A big lot with two rows of car slips, order-matic menus, and trays mounted on articulated arms so you can pull dinner right up to the side of your vehicle, Bar B Q King is true 20th century Americana (since 1959). While many customers eat in their car, phone-ahead service is popular, too: call in your order, then arrive to pick up meals packed in the sturdy cardboard boxes that have become the BBQK trademark.
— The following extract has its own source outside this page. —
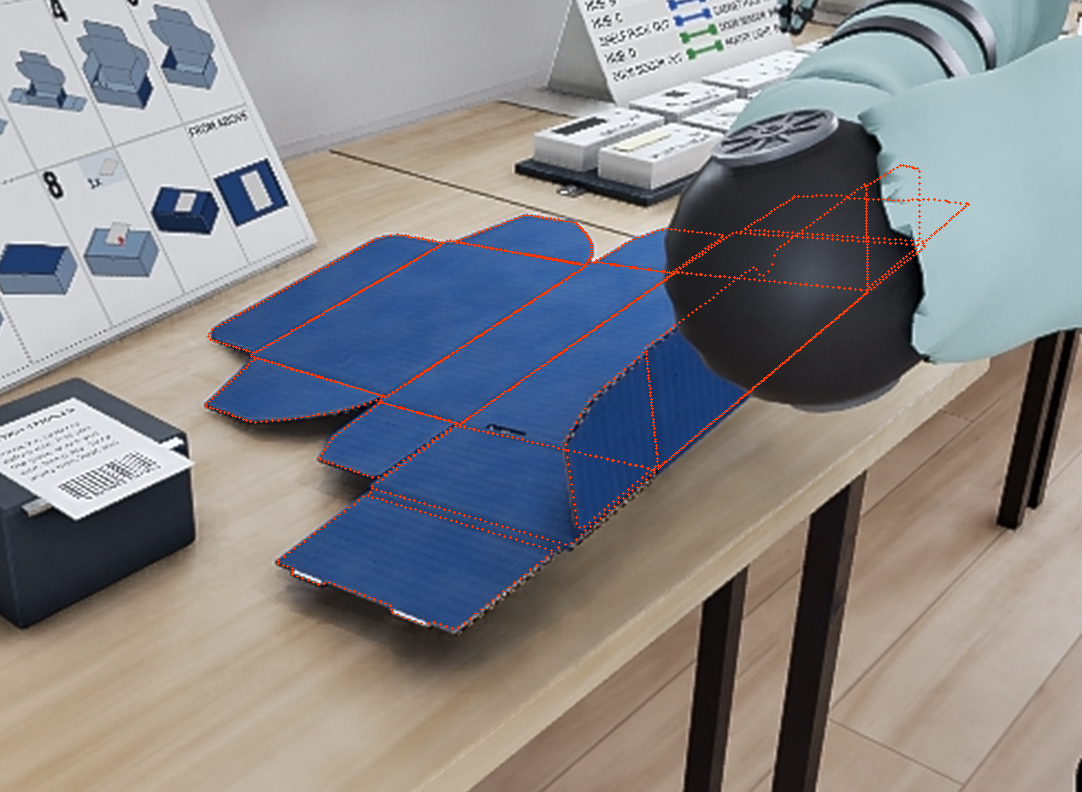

Our first visit, we made the mistake of asking the car hop for a “pork sandwich.” What we got was a perch sandwich. We ate it anyway, and it was marvelous – moist, sweet white meat so satisfying it reminded us of the best pork, but encased in a golden crust. In fact, the perch was so good, we then ordered trout, shrimp, and oysters – all fried in that only-in-the-South soulful way that’s guaranteed to convert even a diehard fish frowner.
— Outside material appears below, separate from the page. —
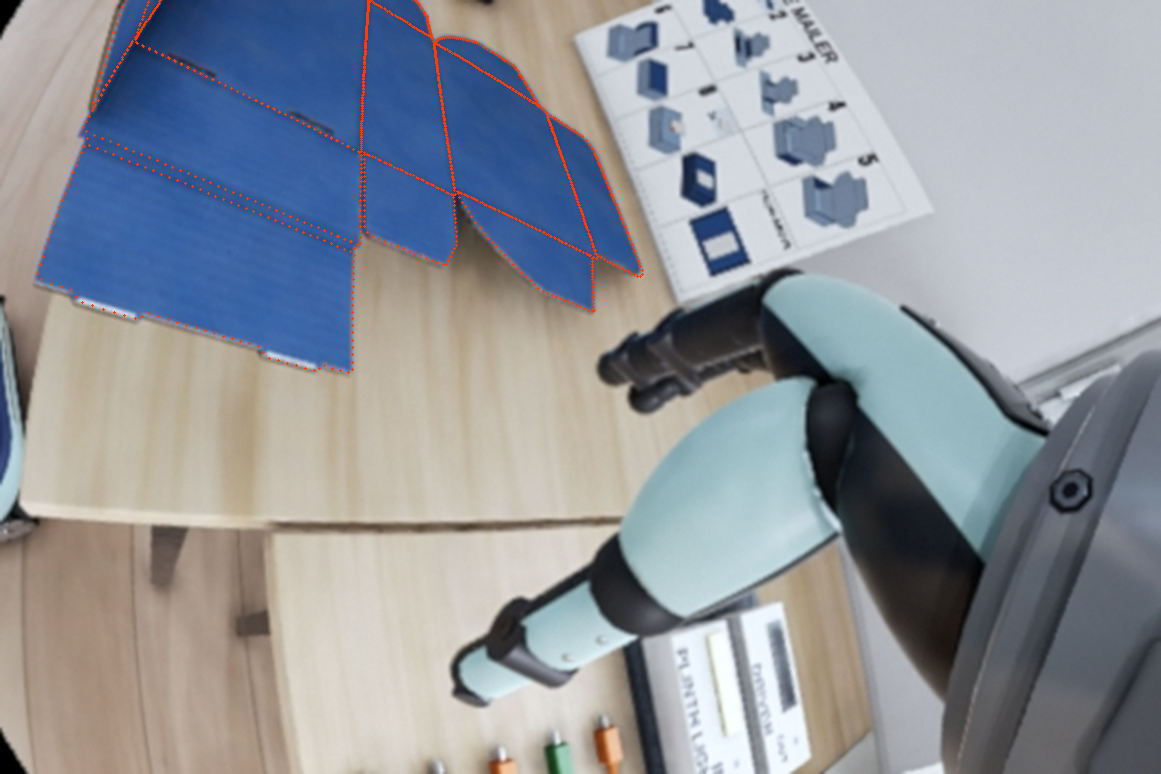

What we learned from our experience – other than to recommend BBQK as a fine fried-fish restaurant – is that if you want smoked pork hereabouts, you don’t say “pork”; you say “barbecue.” Pork is all there is. It is available sliced or minced (the latter really is pulverized, the former “hacked”); and it, too, is superb – tender, succulent, veiled in a subtle sauce that does not overwhelm the meat’s fundamental fineness.